Die Zeiten ändern sich – und wir?

Mehr als eine, maximal zwei Sachen gleichzeitig zu tun musste nach Demokrit, Herodot & Co. notwendigerweise zu Frustration und Leid führen. Demnach war schon in der Antike bekannt: Sowohl der menschliche Geist als auch der Körper erkranken an "Multitasking". Deswegen sollten wir immer wieder Pausen einlegen, uns bewusst Zeit nehmen und darüber nachdenken: Wie ist es um meine Kraft bestellt? Auf welche Tätigkeiten kann ich verzichten? Muss denn wirklich alles perfekt werden, was wir in Angriff nehmen? Verfolgen wir gerade ein Ziel, das unerreichbar ist? Je mehr wir diese Gedankenprozesse zum Teil unseres Alltags machen, desto eher erkennen wir, wann wir uns zurücknehmen und schonen sollen. Besonders wichtig: Sich nicht mit anderen zu vergleichen. Denn jeder hat sein eigenes Maß an Kräften, das er aufwenden kann, ohne krank zu werden.

Ein weiteres philosophisches Heilmittel gegen Stress und seine Folgen: Maßhalten.
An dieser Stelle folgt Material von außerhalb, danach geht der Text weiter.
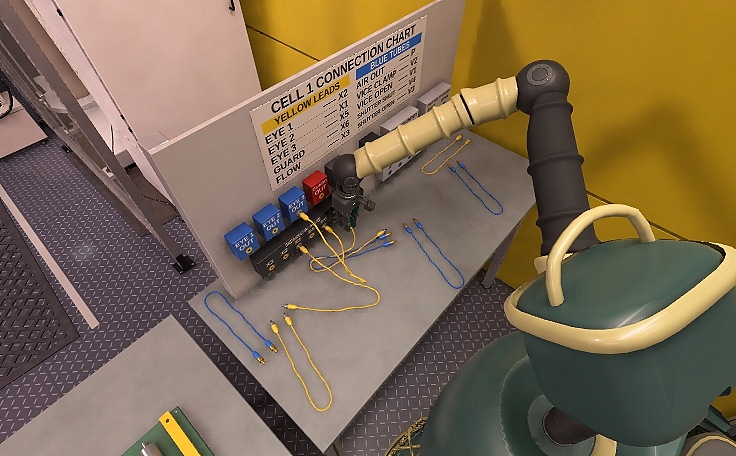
Was das für uns bedeutet? Wir sollten immer wieder innehalten und nachdenken. Was will ich eigentlich? Warum? Habe ich nicht schon genug? Unsere Begierden und Emotionen haben zwar einen großen Einfluss auf uns, wir sind ihnen aber nicht machtlos ausgeliefert. Die antiken Denker wussten: Jedem Wollen liegen ein Denken und ein Urteil zugrunde. Wir können überlegen, abwägen, Entschlüsse fassen. Folgen wir blind unseren Wünschen, werden unsere Ängste größer und größer. Denn je mehr wir begehren, desto schwerer ist es, alles zu erreichen. Vor allem dann, wenn die Erfüllung unserer Wünsche nicht in unserer Hand liegt oder vom Zufall abhängig ist. Die Folge ist auch, dass wir das, was wir haben, weniger genießen und wertschätzen können.

Es ist wissenschaftlich erwiesen, dass Optimisten ...
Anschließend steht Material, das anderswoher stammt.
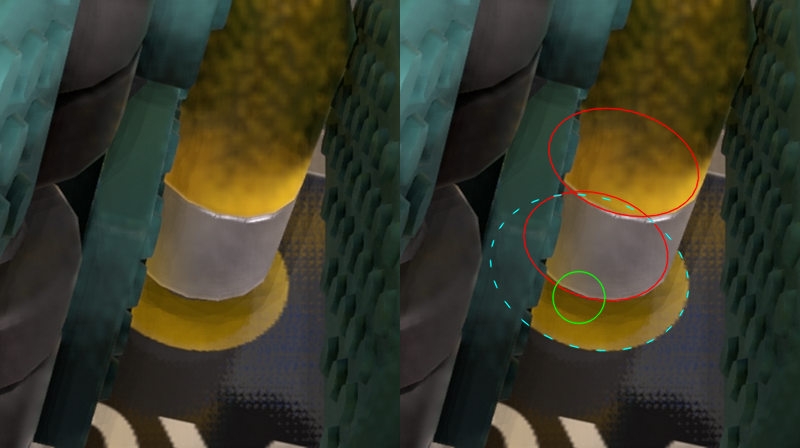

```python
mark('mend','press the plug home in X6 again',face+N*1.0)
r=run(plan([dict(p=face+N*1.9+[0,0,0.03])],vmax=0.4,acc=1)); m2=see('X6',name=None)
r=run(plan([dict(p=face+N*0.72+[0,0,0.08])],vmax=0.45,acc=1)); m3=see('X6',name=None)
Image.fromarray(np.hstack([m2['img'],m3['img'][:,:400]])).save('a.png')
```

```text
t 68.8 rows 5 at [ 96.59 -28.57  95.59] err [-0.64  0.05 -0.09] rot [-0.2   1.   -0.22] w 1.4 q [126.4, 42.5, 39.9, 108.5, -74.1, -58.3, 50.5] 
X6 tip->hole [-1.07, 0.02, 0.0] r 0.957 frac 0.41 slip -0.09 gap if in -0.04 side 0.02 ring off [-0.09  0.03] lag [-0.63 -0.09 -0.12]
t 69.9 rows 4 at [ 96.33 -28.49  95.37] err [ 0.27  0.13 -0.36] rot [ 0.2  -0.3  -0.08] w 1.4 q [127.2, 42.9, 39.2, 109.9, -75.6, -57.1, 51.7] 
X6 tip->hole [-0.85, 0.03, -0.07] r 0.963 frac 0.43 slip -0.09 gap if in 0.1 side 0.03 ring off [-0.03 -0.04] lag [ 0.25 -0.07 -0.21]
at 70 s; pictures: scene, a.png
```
... weniger Stresshormone ausschütten

... einen ruhigeren Herzschlag haben

... weniger Schmerz spüren

... einen niedrigeren Blutdruck haben

... sich seltener mit Erkältungsviren anstecken

... nach Impfungen mehr Antikörper produzieren

... sich nach Operationen zügiger erholen, weil ihre Wunden schneller heilen

... seltener an Demenzerkrankungen leiden

Kann positives Denken Kranke gesund machen?

Es gibt sie, die "Hardliner", die behaupten, jede(!) Krankheit lasse sich durch positives Denken heilen. Doch solche Aussagen sind nicht nur lebensgefährlich, sie schüren auch noch Schuldgefühle beim Erkrankten. Wie sich die Lebenseinstellung auf den Genesungsprozess von Patienten auswirkt – dazu gibt es widersprüchliche Meinungen. So untersuchten US-amerikanische Wissenschaftler den Krankheitsverlauf von Krebspatienten. Mit dem Ergebnis: Ob positiv oder negativ, ihre Einstellung hatte keinen Einfluss auf die Heilung. Allerdings wird diese Studie hitzig diskutiert. Denn andere Untersuchungen bestätigen, dass positives Gedankengut sehr wohl die Aktivität der Abwehrzellen erhöht und hilft, die Nebenwirkungen einer Krebstherapie besser zu verarbeiten. Das letzte Wort ist hier also noch nicht gesprochen.